「Dressing Up: Pushpamala N」(シャネル・ネクサス・ホール)開幕レポート。仮面の中の真実を探して

写真のなかで演じ、歴史や社会の構造を可視化するインド出身のアーティスト、プシュパマラ N。その日本初個展「Dressing Up: Pushpamala N」が、東京・銀座のシャネル・ネクサス・ホールでスタートした。会期は8月18日まで。

文・撮影=王崇橋(ウェブ版「美術手帖」編集部)

展示風景より、プシュパマラ N「The Navarasa Suite(ナヴァラサ スイート)」シリーズ

 写真を主要なメディアとし、視覚文化と歴史、フェミニズムの交差点を鋭く照射するインド出身のアーティスト、プシュパマラ Nの個展「Dressing Up: Pushpamala N」が、東京・銀座のシャネル・ネクサス・ホールで開幕した。

 本展は、シャネル・ネクサス・ホールの開館20周年を記念して昨年より始動した、アジアの写真家を紹介するシリーズの第2弾。2025年初頭に京都で開催された「KYOTOGRAPHIE 京都国際写真祭」におけるプシュパマラの展示に続き、日本での本格的な個展開催は今回が初となる。
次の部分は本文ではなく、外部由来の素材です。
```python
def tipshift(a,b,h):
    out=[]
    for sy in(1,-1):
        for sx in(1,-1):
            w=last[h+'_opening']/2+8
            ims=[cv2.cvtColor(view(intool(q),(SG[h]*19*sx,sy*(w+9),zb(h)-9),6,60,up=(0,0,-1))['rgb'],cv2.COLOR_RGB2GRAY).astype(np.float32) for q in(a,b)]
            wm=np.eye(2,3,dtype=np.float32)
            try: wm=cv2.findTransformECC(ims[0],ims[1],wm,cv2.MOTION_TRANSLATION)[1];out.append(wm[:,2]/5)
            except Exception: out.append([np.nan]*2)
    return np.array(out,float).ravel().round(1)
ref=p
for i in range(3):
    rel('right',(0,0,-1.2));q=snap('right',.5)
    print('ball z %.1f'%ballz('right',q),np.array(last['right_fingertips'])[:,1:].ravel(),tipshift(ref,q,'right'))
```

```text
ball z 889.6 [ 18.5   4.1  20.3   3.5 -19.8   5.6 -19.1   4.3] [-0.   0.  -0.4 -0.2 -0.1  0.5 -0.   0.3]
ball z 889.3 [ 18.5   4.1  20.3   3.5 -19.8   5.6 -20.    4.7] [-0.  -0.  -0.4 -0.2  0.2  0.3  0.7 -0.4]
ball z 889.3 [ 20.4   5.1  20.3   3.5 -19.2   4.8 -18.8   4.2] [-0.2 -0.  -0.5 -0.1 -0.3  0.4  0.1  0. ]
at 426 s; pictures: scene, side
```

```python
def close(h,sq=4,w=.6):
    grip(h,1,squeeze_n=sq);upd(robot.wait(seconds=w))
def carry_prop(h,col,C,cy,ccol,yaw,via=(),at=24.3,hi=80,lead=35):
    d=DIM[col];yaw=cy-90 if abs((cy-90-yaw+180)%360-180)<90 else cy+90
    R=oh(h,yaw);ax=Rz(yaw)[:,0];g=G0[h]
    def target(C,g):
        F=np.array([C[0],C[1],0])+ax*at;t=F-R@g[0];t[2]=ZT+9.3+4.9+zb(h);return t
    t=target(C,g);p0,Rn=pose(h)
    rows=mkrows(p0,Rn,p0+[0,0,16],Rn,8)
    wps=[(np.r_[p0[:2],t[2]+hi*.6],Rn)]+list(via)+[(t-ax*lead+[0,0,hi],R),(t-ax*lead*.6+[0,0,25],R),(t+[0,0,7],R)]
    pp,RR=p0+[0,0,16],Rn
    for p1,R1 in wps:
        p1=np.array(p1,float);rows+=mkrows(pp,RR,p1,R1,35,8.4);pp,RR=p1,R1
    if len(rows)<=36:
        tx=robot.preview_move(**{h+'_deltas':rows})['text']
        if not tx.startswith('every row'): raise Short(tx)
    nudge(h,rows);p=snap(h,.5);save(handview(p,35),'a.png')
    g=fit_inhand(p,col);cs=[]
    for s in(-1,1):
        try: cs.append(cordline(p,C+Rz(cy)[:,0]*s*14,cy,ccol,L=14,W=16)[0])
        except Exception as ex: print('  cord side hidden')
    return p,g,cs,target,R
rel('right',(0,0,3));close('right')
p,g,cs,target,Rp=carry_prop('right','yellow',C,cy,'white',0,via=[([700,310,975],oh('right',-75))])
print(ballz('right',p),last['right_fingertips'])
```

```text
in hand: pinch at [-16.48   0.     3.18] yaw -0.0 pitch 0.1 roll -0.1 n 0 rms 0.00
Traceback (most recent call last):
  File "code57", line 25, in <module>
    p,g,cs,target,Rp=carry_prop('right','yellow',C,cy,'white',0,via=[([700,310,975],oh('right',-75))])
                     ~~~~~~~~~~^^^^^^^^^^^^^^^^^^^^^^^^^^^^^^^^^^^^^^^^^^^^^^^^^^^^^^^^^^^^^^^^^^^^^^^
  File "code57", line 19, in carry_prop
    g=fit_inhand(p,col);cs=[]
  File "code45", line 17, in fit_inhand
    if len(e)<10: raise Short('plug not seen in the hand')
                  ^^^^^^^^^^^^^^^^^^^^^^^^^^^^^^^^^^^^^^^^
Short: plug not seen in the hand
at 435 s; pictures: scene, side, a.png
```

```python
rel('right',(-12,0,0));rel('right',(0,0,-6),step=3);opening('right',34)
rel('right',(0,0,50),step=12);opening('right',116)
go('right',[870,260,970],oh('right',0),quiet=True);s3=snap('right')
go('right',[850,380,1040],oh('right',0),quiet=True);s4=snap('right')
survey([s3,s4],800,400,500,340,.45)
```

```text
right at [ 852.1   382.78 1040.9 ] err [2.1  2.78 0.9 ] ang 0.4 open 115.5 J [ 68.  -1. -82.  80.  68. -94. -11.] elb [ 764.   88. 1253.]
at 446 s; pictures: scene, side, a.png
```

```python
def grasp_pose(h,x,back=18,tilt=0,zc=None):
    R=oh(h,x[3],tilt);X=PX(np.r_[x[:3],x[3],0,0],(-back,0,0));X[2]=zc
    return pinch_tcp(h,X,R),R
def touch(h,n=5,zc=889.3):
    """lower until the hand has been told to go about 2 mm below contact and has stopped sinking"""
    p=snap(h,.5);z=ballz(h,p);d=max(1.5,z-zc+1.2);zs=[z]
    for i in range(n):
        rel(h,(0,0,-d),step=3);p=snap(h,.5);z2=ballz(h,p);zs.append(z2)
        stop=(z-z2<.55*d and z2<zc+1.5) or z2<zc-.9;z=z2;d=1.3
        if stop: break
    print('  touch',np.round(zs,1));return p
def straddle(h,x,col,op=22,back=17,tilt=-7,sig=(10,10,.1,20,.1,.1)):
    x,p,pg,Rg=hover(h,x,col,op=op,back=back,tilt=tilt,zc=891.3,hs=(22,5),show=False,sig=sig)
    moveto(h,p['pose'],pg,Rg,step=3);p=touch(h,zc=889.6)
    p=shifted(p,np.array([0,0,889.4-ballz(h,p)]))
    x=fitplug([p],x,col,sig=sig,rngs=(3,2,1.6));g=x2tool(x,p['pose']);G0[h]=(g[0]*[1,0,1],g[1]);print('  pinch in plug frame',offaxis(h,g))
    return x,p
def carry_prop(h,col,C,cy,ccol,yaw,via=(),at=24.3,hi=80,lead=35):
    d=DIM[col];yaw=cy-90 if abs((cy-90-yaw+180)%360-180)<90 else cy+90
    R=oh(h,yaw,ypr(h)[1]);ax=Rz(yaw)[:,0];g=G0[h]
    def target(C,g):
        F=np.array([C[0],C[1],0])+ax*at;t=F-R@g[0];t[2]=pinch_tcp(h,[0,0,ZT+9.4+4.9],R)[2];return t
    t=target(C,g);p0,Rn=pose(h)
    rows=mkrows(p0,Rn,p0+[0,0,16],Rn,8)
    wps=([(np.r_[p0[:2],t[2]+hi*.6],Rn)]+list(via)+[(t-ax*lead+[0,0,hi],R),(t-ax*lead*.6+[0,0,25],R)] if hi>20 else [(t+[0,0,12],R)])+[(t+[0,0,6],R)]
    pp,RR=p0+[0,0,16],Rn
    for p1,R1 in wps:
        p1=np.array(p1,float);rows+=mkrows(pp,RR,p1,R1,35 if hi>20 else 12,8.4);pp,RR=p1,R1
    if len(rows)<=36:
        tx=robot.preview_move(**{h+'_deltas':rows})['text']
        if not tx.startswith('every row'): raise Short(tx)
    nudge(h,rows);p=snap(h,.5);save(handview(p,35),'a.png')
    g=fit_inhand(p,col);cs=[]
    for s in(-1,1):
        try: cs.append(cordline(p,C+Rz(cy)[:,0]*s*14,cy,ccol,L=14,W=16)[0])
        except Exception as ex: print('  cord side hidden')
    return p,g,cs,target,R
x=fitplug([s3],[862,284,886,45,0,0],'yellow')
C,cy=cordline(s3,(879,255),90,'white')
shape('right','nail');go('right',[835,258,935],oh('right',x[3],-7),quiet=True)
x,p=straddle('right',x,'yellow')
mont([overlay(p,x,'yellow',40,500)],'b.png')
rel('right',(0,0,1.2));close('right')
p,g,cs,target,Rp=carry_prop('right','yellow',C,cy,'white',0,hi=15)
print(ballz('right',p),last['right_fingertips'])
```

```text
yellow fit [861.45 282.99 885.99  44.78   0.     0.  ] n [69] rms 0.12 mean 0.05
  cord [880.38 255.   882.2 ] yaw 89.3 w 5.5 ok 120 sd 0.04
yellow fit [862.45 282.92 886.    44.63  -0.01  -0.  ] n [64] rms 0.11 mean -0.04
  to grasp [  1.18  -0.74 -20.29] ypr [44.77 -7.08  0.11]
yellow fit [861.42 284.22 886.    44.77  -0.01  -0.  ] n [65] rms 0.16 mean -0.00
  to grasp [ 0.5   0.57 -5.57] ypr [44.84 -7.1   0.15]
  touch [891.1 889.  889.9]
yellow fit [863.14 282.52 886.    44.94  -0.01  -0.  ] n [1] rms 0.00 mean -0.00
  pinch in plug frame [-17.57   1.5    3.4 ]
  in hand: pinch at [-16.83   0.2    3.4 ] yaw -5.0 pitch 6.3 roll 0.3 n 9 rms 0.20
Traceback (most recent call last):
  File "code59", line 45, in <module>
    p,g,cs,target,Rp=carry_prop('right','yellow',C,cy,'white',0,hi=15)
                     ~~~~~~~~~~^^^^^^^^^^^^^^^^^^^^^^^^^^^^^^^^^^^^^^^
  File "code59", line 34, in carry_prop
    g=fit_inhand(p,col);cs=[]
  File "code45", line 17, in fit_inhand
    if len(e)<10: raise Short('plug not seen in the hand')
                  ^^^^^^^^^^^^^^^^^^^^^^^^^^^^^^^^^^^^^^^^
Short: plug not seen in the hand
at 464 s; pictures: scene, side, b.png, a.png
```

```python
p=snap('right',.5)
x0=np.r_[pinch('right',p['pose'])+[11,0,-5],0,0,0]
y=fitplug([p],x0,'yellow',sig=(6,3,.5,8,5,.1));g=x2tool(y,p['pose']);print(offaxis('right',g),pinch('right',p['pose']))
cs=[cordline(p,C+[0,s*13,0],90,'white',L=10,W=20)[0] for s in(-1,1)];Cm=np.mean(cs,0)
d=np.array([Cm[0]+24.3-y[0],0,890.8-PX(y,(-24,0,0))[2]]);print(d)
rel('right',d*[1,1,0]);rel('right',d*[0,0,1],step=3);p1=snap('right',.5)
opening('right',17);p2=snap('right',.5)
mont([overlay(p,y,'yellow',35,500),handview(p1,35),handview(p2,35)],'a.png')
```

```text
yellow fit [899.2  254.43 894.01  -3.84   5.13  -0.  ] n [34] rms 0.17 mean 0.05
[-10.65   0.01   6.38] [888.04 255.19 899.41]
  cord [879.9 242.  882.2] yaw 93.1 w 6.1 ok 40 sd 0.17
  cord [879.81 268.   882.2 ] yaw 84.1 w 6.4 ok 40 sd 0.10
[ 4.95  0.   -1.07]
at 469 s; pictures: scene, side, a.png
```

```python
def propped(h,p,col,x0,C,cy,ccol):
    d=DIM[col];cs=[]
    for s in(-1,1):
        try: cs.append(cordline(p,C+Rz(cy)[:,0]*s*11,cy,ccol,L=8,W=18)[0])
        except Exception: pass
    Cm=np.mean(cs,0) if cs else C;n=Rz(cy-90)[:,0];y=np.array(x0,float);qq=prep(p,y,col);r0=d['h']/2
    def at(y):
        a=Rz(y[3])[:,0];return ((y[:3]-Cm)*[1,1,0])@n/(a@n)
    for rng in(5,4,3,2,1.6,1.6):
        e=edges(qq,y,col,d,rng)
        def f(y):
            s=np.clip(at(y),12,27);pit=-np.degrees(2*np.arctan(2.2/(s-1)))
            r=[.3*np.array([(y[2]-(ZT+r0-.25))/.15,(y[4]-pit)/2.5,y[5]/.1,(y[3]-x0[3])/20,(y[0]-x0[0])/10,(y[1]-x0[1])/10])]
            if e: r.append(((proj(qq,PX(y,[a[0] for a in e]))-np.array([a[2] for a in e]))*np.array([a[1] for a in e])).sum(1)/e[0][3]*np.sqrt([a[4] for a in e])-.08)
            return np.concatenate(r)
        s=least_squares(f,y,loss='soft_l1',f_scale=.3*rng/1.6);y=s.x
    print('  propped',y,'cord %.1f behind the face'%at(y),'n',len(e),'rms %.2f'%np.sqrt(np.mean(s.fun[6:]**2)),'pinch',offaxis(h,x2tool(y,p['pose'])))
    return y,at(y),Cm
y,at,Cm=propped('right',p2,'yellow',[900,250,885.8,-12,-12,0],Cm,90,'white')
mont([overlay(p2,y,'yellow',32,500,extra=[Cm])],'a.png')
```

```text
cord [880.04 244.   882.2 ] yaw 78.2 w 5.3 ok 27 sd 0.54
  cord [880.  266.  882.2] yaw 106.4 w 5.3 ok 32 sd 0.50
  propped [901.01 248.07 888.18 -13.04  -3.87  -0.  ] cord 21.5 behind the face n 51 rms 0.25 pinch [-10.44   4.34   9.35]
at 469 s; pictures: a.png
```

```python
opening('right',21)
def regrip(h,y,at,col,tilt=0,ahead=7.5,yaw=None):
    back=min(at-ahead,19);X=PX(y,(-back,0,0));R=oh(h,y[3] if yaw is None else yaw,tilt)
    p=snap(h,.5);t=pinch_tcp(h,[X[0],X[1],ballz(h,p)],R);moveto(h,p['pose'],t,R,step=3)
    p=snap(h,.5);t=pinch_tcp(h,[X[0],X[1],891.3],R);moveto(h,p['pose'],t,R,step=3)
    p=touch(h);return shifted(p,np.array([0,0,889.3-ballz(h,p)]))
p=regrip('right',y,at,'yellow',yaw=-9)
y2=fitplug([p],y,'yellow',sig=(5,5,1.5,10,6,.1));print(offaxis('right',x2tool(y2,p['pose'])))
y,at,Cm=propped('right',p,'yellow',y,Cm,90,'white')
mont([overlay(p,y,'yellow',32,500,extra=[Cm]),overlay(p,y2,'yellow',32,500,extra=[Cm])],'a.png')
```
展示風景より、プシュパマラ N「Phantom Lady or Kismet(ファントム レディ あるいはキスメット)」(1996–98)シリーズ

 プシュパマラ Nは、インド南部のバンガロール(現ベンガルール)を拠点に活動するアーティスト。彫刻家としてキャリアをスタートさせたが、1990年代半ば以降は写真や映像を中心とした表現へと移行。自身が様々な役柄に扮し、既存のイメージや神話、歴史、映画的手法を引用しながら演出された写真空間を構築する「フォト・パフォーマンス」や「ステージド・フォト」の先駆者として、国際的に高く評価されている。

展示風景より、プシュパマラ N「Phantom Lady or Kismet(ファントム レディ あるいはキスメット)」(1996–98)シリーズ

 本展では、ムンバイを舞台にした3つの代表作シリーズ「Phantom Lady or Kismet」「Return of the Phantom Lady」「The Navarasa Suite」が紹介されている。いずれも映画的な演出と明確な物語性を備え、伝統的なインド美学や大衆文化、国家的記憶といった主題を背景に、観る者に多層的な解釈を促す作品群である。